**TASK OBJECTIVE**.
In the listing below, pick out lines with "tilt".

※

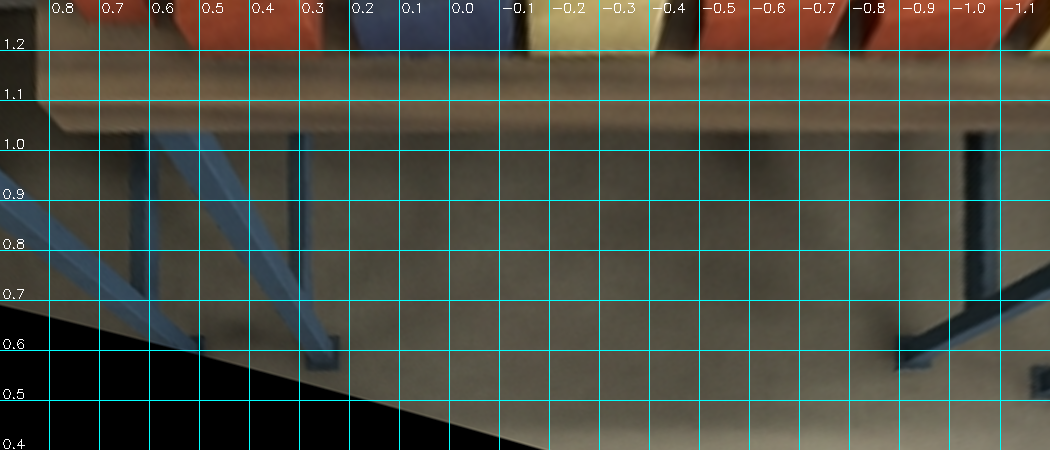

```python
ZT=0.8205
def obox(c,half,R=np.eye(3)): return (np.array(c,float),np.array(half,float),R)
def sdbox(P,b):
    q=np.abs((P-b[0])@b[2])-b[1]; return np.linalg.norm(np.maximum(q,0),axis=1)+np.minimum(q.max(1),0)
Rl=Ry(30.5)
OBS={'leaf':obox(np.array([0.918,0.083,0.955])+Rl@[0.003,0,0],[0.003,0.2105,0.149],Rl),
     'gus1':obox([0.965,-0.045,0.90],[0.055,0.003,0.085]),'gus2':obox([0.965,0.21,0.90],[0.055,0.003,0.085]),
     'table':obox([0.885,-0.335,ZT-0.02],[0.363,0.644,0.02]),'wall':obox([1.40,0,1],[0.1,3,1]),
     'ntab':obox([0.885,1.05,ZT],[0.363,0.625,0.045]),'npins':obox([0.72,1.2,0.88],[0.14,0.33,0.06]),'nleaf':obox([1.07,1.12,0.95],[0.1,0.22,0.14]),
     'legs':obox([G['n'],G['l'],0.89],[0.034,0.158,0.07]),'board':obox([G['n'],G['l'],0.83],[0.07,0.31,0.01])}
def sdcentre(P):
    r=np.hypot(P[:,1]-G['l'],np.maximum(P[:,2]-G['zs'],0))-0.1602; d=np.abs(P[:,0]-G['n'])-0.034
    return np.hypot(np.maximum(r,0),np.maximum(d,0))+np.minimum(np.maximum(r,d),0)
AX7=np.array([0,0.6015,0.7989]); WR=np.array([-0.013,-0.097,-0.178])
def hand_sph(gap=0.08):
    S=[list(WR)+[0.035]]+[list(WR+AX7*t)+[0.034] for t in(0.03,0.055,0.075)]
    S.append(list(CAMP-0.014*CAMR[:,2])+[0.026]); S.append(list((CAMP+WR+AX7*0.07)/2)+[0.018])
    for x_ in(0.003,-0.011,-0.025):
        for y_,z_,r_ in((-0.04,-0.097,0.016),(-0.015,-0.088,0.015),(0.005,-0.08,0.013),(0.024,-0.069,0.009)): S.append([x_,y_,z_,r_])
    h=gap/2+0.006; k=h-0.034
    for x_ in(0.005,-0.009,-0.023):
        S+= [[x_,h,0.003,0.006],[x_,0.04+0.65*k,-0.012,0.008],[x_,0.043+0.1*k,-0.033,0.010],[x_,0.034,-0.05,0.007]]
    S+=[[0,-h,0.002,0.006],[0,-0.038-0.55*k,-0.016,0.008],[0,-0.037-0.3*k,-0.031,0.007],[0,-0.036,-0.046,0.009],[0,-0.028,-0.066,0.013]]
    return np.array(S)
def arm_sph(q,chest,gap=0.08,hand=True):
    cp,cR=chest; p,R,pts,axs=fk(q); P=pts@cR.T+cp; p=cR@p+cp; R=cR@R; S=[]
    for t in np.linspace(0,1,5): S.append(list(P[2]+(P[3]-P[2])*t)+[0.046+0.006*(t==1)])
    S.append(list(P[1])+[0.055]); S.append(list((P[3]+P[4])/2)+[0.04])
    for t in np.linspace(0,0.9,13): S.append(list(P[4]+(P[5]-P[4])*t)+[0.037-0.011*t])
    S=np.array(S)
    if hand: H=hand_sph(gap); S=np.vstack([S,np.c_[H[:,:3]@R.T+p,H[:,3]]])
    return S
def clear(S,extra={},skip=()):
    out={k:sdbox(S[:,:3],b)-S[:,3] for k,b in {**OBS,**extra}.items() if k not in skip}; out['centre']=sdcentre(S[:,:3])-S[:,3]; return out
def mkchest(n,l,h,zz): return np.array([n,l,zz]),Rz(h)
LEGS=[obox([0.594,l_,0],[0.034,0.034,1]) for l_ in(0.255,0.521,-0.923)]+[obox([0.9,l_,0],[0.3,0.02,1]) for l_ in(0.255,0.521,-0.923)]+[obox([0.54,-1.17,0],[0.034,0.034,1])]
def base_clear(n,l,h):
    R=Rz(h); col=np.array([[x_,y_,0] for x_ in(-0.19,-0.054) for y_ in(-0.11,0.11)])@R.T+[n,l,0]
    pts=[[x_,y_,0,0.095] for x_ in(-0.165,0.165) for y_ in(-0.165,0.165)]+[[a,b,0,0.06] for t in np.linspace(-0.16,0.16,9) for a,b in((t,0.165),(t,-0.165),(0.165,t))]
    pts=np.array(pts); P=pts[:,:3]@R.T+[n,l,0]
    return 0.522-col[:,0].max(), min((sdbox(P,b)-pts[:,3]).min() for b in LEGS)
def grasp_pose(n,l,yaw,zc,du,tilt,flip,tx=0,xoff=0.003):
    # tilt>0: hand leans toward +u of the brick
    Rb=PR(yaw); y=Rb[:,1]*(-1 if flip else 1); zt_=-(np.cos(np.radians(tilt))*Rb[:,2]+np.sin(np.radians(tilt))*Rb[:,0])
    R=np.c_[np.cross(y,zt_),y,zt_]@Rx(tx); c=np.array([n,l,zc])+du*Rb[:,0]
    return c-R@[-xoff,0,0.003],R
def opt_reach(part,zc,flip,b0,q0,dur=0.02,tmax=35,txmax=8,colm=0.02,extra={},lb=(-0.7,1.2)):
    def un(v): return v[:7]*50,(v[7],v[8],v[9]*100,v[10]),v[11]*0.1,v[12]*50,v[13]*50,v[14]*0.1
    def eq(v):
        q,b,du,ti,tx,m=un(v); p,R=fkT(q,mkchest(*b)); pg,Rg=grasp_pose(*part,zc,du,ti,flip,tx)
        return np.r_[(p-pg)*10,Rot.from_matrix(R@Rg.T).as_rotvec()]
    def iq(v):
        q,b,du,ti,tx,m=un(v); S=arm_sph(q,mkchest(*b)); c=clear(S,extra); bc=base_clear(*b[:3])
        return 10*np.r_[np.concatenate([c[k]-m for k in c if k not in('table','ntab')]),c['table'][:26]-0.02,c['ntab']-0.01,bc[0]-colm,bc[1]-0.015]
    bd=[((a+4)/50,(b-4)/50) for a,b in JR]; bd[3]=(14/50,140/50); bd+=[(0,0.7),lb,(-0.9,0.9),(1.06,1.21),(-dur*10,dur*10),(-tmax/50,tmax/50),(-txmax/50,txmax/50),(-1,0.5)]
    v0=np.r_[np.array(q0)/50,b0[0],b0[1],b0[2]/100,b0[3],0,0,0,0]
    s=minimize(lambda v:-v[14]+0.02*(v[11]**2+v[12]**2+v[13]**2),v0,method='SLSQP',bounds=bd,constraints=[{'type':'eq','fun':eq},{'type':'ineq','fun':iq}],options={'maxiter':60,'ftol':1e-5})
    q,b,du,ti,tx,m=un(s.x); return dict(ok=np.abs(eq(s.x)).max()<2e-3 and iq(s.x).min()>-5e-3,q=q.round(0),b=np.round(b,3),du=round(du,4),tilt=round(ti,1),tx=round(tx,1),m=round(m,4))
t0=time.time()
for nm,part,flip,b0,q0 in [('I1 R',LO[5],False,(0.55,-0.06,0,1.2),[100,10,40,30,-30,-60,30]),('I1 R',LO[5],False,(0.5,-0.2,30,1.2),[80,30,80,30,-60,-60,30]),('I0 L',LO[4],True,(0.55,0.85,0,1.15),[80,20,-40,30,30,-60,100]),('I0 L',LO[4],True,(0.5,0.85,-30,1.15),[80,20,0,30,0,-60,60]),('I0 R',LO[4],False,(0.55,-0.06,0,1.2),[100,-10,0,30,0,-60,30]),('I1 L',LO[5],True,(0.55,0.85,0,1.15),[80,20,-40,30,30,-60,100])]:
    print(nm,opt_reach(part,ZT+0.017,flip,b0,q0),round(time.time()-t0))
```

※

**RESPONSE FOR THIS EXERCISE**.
def grasp_pose(n,l,yaw,zc,du,tilt,flip,tx=0,xoff=0.003):
    # tilt>0: hand leans toward +u of the brick
    Rb=PR(yaw); y=Rb[:,1]*(-1 if flip else 1); zt_=-(np.cos(np.radians(tilt))*Rb[:,2]+np.sin(np.radians(tilt))*Rb[:,0])
    q,b,du,ti,tx,m=un(s.x); return dict(ok=np.abs(eq(s.x)).max()<2e-3 and iq(s.x).min()>-5e-3,q=q.round(0),b=np.round(b,3),du=round(du,4),tilt=round(ti,1),tx=round(tx,1),m=round(m,4))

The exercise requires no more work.